Core infrastructure investment a top concern for provincial parties
Conservatives commit to release the roads, bridges investment-deficit report
All three main political parties vying for government in the election campaign have ranked core infrastructure investment as a top priority, should they form government September 10, according to their responses to an MHCA questionnaire.
The MHCA’s election questionnaire, sent to the three main political parties in August, posed 12 questions. The full responses have been posted on the association website.
“In election campaigns, parties take a hard look at where provincial investment ought to be focused, and they attest to recognizing the value of infrastructure investment because it has been verified by economic analyses to boost the GDP,” MHCA President Chris Lorenc said.
The Tories committed to releasing annually Manitoba Infrastructure’s report on the provincial investment deficit for roads and bridges. Successive governments have refused to release that report. The party’s answer noted that as part of its 10-year strategic capital plan, it commits to “appropriate reporting related to infrastructure spending and stable, predictable funding to address Manitoba’s infrastructure needs.”
The MHCA has been told the combined investment deficit – the difference between what is currently budgeted and what needs to be invested to bring assets to good condition – for roads and bridges is approximately $9 billion.

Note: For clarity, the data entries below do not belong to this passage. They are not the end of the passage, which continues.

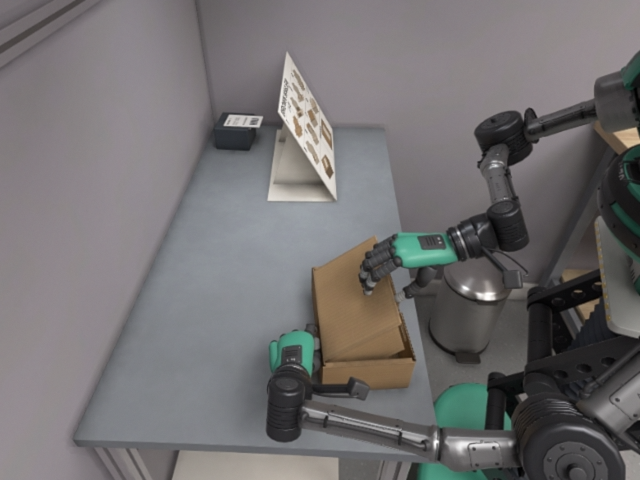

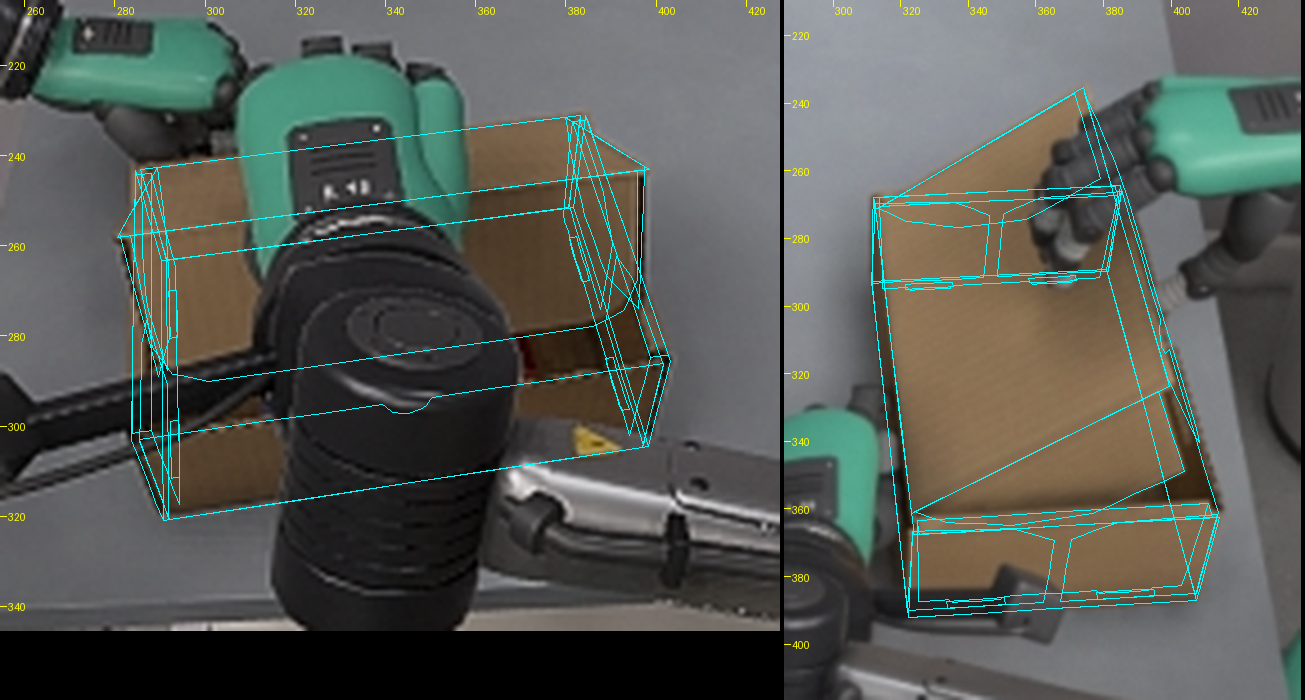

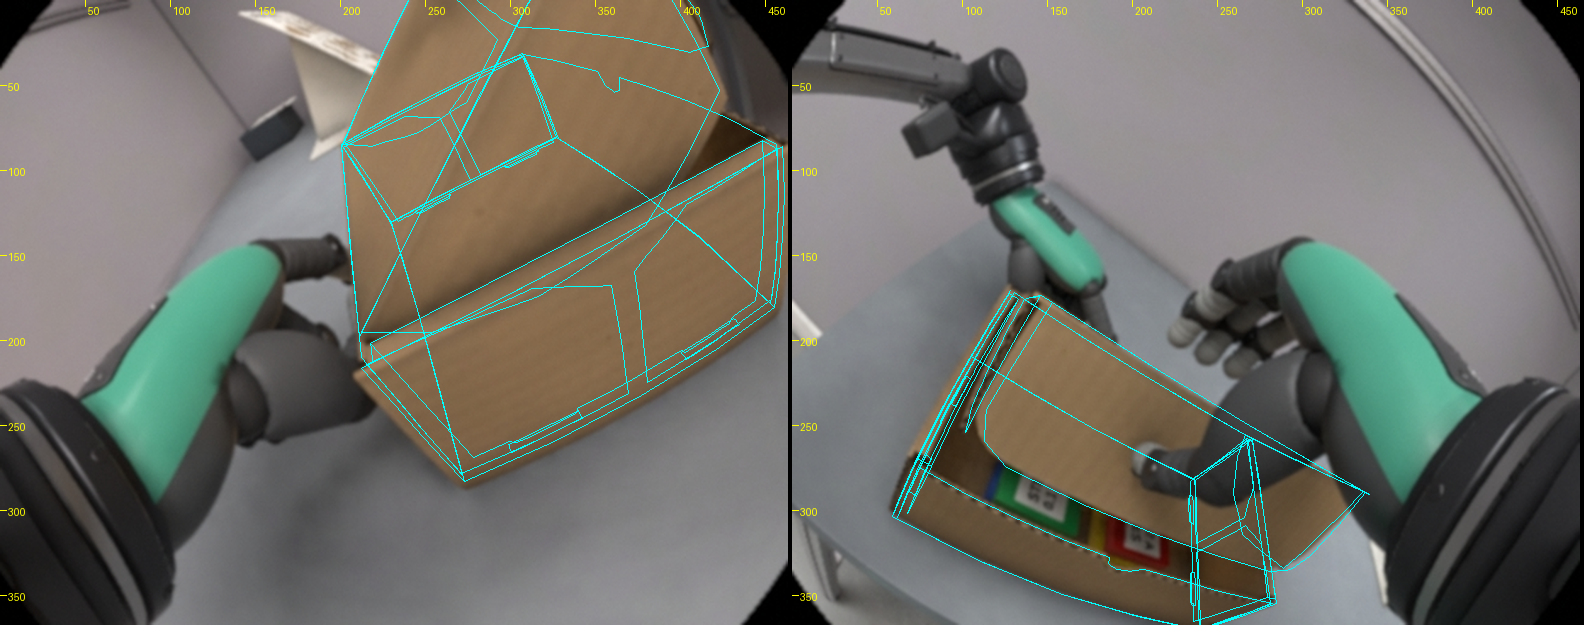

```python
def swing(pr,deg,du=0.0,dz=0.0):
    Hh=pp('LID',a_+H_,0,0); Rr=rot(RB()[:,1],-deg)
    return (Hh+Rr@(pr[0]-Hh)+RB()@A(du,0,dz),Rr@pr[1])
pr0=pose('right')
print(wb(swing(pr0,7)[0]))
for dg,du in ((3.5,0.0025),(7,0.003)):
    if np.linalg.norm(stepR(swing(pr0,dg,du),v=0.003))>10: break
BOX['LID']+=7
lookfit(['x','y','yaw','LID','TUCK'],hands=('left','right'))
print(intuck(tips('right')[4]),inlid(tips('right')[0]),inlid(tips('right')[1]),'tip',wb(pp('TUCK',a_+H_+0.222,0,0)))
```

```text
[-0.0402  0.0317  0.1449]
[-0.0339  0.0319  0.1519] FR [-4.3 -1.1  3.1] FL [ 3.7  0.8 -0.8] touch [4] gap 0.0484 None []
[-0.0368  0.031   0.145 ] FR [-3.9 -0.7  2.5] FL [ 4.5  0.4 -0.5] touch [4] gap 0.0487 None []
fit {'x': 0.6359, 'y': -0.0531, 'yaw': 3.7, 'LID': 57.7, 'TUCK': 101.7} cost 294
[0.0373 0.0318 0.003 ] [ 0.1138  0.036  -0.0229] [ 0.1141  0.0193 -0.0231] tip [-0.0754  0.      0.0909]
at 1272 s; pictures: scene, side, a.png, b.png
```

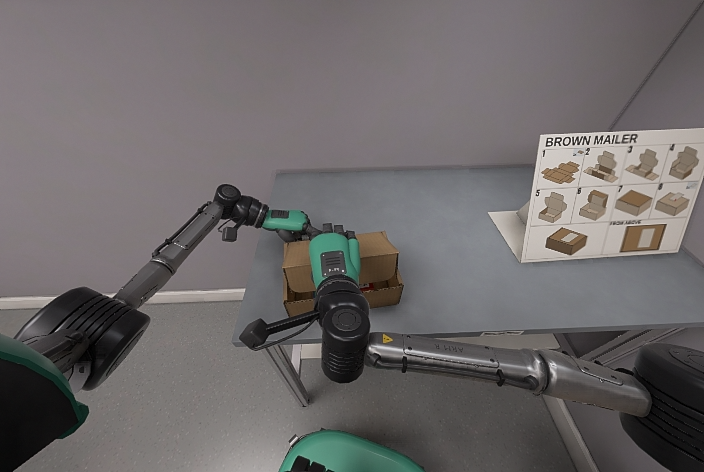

The Conservatives are polling ahead of decided voter support for other parties, at present.
- As part of a 10-year capital plan, the Conservatives would release budget projections. The MHCA asked if it would release annual and five-year budgets for the highways capital program, to which the party answered “yes”
- That party also committed to release annually the asset-condition and needs reports for highways and bridges
The NDP and Liberals also ranked core infrastructure as a high priority, with the Liberals dubbing it – like health care and education – “the foundation of a modern economy.” All parties said they consider core infrastructure investment a key economic driver.
“These replies are critical for our industry because we need to know not just the priority a party places on core infrastructure but program and budget plans into the future,” noted Lorenc.